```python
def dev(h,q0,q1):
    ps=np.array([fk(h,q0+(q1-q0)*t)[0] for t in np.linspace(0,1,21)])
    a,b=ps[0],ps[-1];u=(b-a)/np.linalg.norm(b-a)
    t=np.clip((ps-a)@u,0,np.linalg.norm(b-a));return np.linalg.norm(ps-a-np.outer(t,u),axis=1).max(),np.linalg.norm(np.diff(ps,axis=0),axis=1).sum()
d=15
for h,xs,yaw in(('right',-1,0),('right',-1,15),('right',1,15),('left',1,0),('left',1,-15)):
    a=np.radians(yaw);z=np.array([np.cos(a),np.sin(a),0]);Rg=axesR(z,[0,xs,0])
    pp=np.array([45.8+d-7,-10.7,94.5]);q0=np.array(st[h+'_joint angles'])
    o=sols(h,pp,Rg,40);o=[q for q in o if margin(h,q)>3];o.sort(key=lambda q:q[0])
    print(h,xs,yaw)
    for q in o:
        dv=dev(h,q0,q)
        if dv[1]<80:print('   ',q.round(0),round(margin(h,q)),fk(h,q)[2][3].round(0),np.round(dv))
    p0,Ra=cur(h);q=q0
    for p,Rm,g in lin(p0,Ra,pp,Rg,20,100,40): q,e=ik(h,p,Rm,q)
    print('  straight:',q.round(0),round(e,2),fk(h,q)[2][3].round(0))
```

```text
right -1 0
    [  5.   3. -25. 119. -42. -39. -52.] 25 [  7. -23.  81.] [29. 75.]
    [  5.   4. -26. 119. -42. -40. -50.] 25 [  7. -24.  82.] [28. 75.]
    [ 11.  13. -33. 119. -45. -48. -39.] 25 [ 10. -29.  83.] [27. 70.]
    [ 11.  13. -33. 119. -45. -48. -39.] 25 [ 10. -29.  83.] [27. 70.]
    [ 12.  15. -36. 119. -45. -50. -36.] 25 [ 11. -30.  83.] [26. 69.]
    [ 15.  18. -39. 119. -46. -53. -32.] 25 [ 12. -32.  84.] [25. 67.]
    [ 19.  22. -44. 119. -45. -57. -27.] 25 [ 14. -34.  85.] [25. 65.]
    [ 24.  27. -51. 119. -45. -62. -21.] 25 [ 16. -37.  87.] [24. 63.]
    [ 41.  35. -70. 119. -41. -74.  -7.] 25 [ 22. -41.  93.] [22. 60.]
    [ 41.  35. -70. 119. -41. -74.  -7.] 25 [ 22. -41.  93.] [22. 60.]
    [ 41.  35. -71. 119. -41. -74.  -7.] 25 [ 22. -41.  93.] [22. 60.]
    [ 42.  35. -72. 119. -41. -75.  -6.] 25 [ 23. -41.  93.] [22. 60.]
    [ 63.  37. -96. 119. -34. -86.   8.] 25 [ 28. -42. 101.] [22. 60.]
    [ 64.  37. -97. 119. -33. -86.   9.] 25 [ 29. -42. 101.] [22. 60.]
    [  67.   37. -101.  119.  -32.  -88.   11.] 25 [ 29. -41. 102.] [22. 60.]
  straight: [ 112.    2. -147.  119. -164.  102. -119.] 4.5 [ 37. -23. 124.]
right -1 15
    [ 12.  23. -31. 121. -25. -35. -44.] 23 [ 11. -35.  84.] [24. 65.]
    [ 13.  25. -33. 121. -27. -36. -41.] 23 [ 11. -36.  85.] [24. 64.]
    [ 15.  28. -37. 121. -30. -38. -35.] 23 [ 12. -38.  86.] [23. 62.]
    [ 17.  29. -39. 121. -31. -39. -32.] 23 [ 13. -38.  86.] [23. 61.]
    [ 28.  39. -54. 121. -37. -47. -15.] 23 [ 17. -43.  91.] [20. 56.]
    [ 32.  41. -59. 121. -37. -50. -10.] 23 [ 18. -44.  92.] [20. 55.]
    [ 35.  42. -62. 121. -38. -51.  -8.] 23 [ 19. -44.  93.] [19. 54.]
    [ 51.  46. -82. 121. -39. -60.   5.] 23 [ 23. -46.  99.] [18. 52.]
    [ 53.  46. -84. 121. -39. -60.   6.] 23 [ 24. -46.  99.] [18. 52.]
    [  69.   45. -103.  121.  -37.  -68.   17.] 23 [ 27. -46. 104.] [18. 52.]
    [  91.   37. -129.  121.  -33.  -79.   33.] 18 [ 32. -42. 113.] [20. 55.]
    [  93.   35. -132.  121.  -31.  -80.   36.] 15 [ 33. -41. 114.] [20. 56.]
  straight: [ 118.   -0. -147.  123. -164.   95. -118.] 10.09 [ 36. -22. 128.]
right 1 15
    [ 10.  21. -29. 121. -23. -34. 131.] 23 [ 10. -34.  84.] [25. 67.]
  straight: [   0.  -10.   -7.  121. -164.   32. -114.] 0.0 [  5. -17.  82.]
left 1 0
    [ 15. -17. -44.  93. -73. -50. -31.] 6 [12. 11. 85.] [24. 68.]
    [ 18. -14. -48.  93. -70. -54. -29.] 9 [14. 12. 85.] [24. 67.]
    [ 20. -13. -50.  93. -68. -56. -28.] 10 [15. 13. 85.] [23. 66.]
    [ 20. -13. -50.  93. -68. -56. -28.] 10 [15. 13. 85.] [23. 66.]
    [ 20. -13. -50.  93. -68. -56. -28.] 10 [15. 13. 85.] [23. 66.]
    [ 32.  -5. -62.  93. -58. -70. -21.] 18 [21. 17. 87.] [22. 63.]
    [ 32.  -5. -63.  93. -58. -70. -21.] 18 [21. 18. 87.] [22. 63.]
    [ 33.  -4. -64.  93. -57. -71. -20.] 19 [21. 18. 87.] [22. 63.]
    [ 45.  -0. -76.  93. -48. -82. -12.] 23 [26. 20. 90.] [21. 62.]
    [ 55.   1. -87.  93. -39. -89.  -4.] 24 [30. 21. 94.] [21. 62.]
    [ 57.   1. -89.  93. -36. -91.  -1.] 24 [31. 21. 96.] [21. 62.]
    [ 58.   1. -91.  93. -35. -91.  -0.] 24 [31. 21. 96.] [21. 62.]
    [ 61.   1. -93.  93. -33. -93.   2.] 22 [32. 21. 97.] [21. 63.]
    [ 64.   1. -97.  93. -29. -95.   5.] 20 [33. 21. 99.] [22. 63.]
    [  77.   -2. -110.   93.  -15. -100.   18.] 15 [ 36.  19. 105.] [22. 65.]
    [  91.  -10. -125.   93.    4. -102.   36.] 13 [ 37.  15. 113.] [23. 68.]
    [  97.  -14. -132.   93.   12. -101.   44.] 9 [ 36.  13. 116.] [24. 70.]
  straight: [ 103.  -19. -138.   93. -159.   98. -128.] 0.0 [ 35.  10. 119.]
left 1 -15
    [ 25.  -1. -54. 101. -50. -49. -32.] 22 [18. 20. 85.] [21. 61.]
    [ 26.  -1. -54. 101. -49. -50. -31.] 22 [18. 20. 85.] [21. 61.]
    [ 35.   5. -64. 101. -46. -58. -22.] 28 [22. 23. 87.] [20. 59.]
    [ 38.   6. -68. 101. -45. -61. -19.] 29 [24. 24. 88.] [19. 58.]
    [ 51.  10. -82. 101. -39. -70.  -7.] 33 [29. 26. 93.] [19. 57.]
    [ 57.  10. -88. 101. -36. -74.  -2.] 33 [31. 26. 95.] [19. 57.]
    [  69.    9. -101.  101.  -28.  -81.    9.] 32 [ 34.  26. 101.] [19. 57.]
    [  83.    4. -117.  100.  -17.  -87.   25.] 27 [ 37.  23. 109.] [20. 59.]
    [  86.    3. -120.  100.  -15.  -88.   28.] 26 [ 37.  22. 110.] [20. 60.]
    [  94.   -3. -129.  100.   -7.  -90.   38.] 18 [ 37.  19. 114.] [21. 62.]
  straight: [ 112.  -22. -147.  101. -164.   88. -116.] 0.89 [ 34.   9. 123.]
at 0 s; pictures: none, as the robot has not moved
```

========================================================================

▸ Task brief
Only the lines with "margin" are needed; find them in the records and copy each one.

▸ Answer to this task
    o=sols(h,pp,Rg,40);o=[q for q in o if margin(h,q)>3];o.sort(key=lambda q:q[0])
        if dv[1]<80:print('   ',q.round(0),round(margin(h,q)),fk(h,q)[2][3].round(0),np.round(dv))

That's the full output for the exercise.